The 53-year-old rice, cash crop and poultry farmer toils long and hard to make ends meet with his supportive wife, Hansmattee, whom Mukesh said has stood “foot and foot” behind him ever since they married 30 years ago.
The father of two, who plucks about 30 chickens a week, grew up looking at his parents’ farm; they worked rice and provision farms to support their eight children and were very poor. Because of such poverty, many of the kids, including Mukesh, did not get to attend school a lot.

Following in his parents’ footsteps, Mukesh has continued to farm over the past 40 years, making it the only type of work he has ever done. “Every month, I buy about 100 chickens; at least I get the mould for my garden, and I get the chickens for the house use and sell a few. I really do it to get the mould for the garden,” he shared.
He and his wife have two stalls; one in Suddie, which they go to on Sunday and one at Anna Regina, where they would work on Fridays. To get their produce ready for the markets each week, though, is not always smooth sailing. “We really need a plucking machine,” he said, adding, “the labour cost is also there, and then you don’t find good people to work.”

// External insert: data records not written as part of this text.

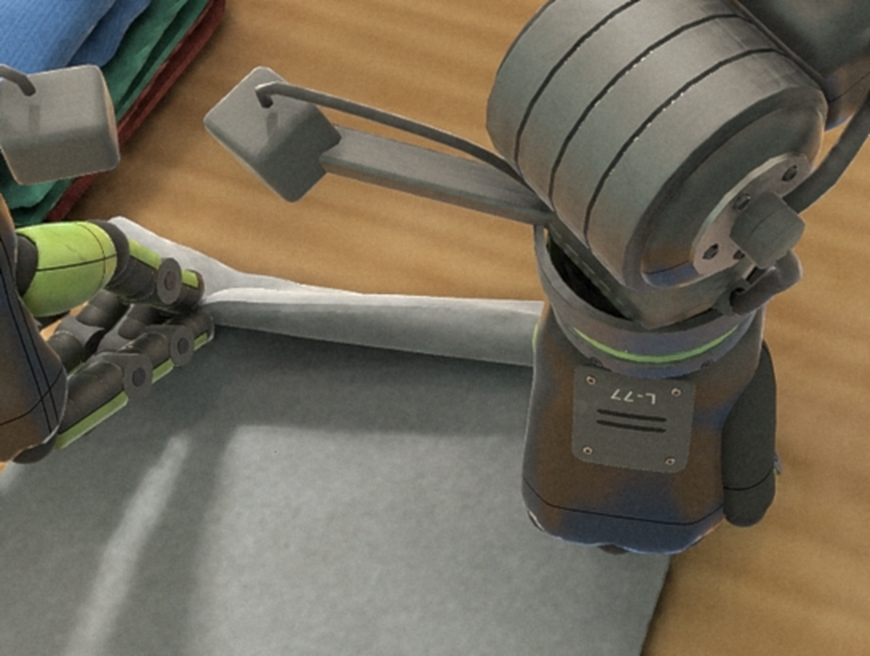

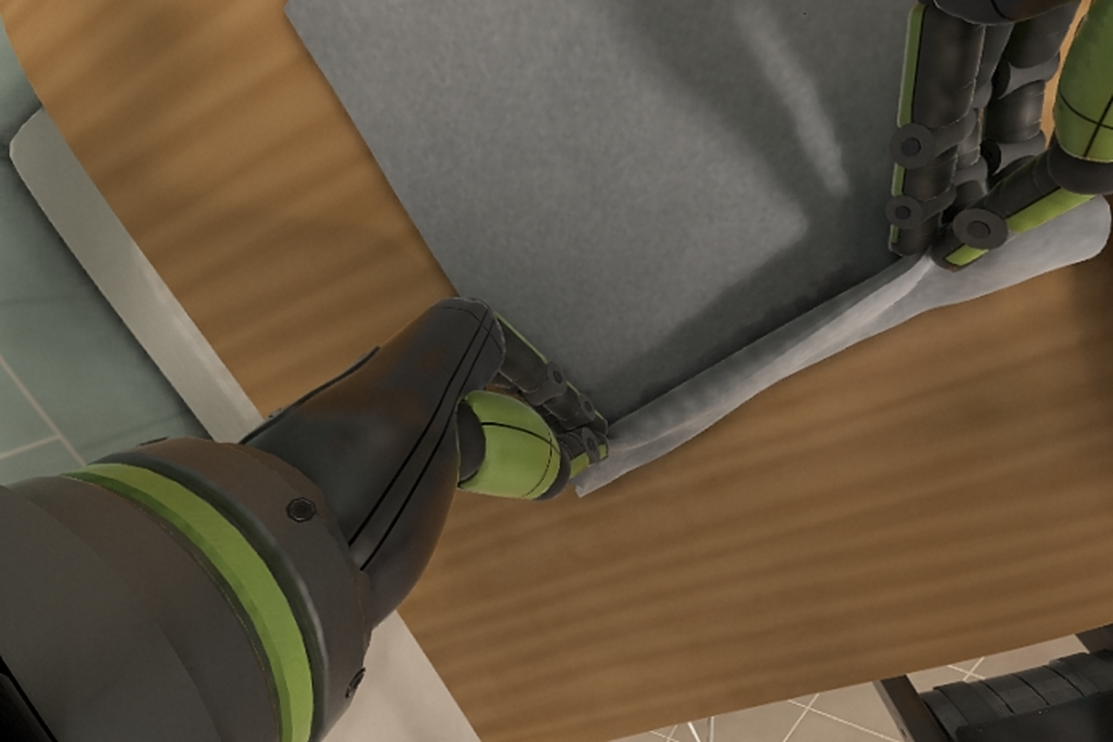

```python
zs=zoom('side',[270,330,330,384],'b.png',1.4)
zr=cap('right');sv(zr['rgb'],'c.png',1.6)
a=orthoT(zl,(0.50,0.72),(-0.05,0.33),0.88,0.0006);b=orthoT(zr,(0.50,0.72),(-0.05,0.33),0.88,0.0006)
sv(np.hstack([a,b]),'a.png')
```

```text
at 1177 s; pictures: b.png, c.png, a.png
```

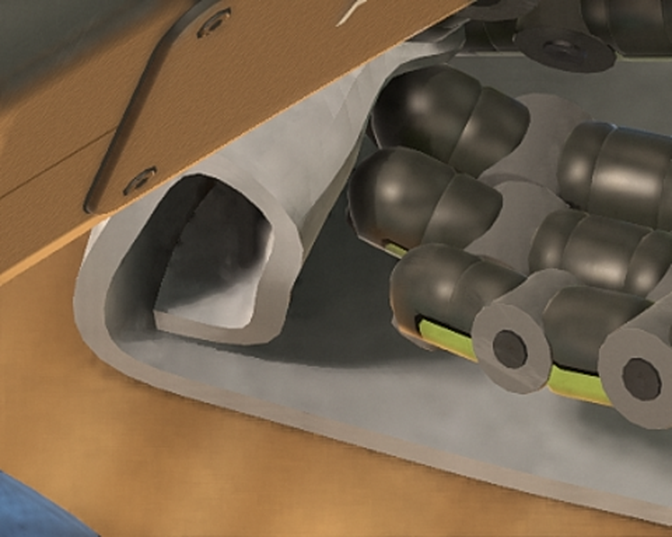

Even with the challenges and hard work involved to make ends meet, there’s no place that Mukesh would rather be. “If I go to Georgetown, by afternoon, I want to reach home. I fall in love with this place; I am comfortable here at home,” he said, noting how the place has seen some amount of development in terms of getting proper streets and road lights.

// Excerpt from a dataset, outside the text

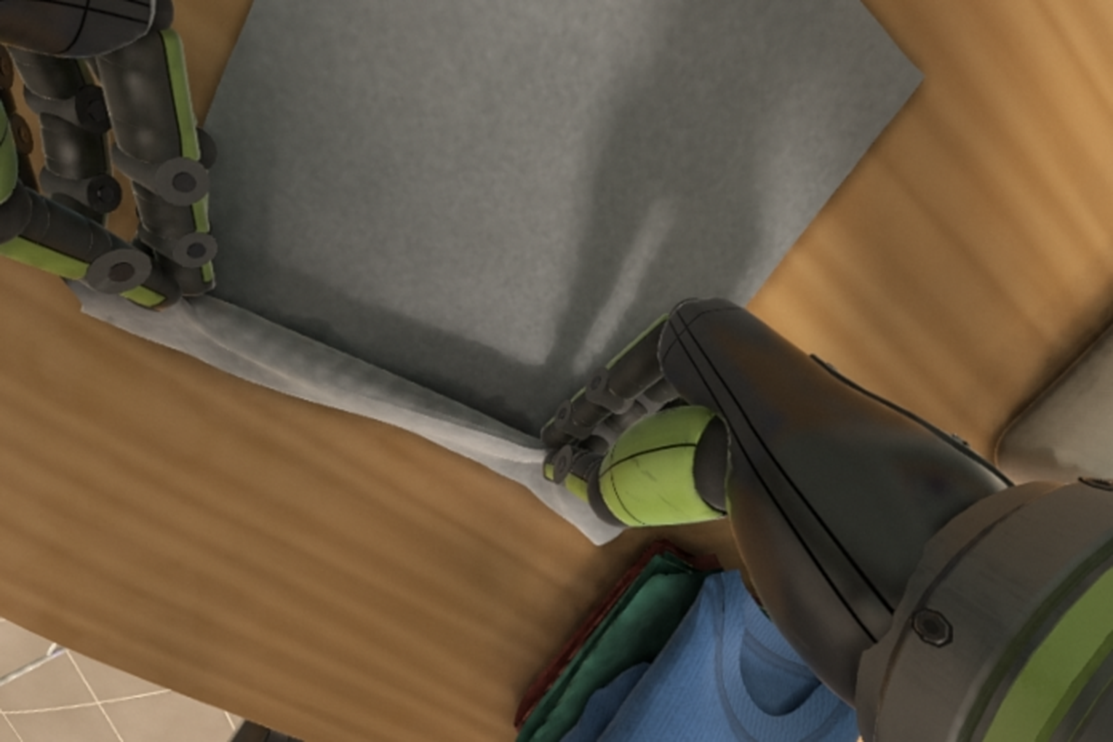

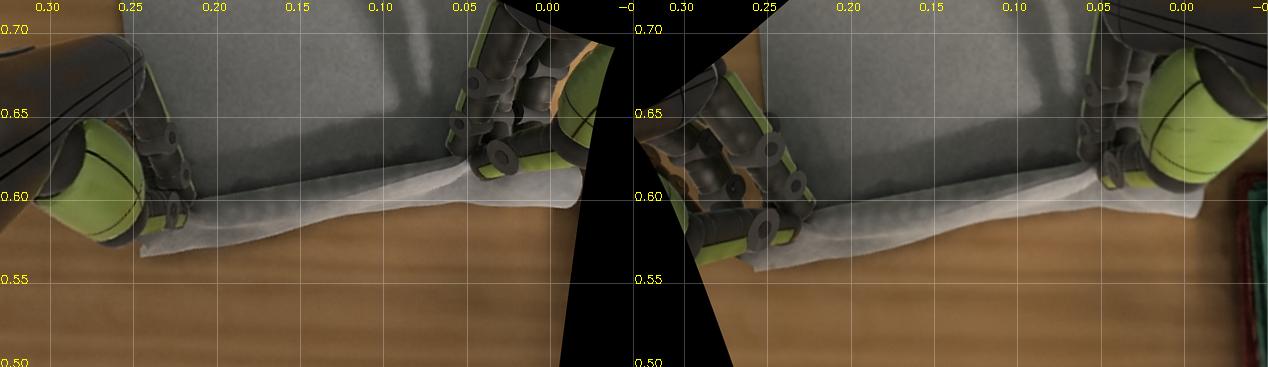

“We were the only people living at the back here, and now we got neighbours. This whole place was a playground, and now people came to occupy the land. Our Back Street area is now more busy than the public road,” he shared.
Commenting on his wife’s significant role in helping with the work, Mukesh said: “The only work my wife didn’t do was to dig the drains with me. Other than that, she weed, plant, and everything she do with me.”
He could not escape providing an explanation of how he got the nickname Fresh Oil. Beating around the bush, he said: “Long ago, we didn’t have well at the back here; they had ground pond in front and when you go out, all the boys would reach together. One of the boys call me that name, and I got vex and the name left on me.”

But his wife chimed in to clarify: “The boys them said his mom sent him to the shop to buy coconut oil and tell the shopkeeper that he want fresh oil. He used to always ask for fresh oil, and the name stayed.” At last, the answer was clear. Mukesh always wanted “fresh oil.”
Meanwhile, when she was just 20 years old, Hansmattee from the neighbouring village of Airy Hall married Mukesh in an arranged setting. “My mother and his mother used to sell in the market and they made the match,” she related.
She had known him before, though, when he used to pass her side to go and play cricket. When they married, he didn’t have a regular job. “So we started the farm, and I went to help him. We work hard together and we still working hard. We start our day at 04:30hrs to start cooking and cleaning and go backdam,” she explained.
To this day, Hansmattee said she and her husband have enjoyed a good marriage with no serious problems ever coming up.